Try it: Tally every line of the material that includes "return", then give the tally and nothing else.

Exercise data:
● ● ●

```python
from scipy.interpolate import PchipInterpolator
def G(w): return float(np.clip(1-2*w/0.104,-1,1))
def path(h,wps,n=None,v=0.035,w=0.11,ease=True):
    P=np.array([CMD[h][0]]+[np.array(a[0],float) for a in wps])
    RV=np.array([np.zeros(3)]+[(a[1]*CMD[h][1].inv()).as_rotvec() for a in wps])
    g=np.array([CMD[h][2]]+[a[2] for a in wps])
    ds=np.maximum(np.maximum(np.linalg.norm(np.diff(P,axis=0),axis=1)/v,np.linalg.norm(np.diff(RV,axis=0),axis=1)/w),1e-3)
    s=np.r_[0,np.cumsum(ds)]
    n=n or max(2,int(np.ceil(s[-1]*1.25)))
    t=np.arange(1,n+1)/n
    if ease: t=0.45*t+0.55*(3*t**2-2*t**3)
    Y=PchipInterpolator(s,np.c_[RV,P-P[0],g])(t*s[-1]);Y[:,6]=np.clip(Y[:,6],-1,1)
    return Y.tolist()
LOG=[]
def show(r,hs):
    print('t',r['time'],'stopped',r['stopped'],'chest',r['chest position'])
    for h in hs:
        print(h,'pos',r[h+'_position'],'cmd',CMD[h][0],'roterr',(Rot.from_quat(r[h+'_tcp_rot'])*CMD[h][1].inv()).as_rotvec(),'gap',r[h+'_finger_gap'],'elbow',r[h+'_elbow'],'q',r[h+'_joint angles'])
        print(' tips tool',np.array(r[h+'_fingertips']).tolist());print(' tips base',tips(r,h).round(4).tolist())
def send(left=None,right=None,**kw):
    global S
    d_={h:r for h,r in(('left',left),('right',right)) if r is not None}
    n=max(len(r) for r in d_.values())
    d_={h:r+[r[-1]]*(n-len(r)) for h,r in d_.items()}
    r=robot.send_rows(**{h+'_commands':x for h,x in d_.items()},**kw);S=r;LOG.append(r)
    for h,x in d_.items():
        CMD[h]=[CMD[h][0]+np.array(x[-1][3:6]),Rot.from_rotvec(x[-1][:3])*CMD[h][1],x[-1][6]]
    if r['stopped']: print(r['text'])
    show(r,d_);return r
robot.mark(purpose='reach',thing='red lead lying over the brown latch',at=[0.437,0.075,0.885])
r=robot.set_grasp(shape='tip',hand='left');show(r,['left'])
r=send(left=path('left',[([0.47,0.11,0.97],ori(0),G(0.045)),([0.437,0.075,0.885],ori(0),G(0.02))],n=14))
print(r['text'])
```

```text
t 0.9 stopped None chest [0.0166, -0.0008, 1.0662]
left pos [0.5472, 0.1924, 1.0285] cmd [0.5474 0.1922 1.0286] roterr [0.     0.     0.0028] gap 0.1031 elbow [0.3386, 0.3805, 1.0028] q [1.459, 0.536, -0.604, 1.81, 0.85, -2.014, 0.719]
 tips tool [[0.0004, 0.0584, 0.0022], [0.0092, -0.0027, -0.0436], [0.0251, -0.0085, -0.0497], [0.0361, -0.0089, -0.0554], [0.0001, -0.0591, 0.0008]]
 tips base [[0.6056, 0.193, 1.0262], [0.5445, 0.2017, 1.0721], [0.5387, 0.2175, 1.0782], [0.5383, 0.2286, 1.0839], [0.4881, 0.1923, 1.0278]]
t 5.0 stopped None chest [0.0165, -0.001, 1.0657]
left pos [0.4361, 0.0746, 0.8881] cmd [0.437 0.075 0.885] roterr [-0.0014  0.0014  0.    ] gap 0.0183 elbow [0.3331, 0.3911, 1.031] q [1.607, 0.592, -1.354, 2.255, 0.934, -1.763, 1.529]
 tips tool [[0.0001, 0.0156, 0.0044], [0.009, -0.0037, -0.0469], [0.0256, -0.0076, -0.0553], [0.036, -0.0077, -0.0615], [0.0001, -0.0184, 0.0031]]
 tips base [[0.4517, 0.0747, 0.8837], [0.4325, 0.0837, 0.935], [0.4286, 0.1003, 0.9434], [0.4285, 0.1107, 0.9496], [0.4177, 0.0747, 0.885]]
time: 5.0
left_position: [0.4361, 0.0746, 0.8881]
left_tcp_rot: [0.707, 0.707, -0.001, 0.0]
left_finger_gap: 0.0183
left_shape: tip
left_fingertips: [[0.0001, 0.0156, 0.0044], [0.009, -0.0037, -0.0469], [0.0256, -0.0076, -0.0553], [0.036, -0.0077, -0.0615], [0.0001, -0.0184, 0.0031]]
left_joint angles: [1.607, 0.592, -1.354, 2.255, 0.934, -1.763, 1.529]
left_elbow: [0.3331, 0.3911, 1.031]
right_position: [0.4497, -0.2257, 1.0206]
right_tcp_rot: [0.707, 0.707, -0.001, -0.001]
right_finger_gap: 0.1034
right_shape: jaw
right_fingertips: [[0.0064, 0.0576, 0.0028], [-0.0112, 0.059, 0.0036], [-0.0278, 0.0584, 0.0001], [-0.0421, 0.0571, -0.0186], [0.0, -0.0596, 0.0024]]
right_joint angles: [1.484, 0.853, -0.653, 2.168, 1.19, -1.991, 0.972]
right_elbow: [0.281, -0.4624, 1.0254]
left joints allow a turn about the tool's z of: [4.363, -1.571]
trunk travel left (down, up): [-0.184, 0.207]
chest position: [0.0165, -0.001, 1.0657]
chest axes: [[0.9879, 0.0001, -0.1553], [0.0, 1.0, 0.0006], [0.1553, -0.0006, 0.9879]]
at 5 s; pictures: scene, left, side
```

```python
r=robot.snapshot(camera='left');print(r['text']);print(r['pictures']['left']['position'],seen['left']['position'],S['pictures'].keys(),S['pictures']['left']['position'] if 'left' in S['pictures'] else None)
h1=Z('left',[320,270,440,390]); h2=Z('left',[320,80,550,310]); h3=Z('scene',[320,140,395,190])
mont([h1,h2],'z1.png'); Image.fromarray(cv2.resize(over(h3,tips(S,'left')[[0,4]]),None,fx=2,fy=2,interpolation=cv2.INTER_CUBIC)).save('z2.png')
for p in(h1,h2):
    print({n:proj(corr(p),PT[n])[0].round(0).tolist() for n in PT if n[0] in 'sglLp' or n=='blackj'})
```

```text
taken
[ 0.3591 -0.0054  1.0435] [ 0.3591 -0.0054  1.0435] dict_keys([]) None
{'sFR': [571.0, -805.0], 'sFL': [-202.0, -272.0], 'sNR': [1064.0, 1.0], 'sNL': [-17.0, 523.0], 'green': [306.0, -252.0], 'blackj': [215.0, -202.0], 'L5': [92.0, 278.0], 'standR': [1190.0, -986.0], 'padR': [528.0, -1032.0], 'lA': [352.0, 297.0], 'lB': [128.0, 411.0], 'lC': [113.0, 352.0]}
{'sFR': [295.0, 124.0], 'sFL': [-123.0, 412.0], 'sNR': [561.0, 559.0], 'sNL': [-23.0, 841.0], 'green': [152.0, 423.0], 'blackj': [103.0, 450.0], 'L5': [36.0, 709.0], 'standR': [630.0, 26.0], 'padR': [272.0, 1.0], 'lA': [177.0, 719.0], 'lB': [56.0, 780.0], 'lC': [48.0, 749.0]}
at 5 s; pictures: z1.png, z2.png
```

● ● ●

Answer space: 3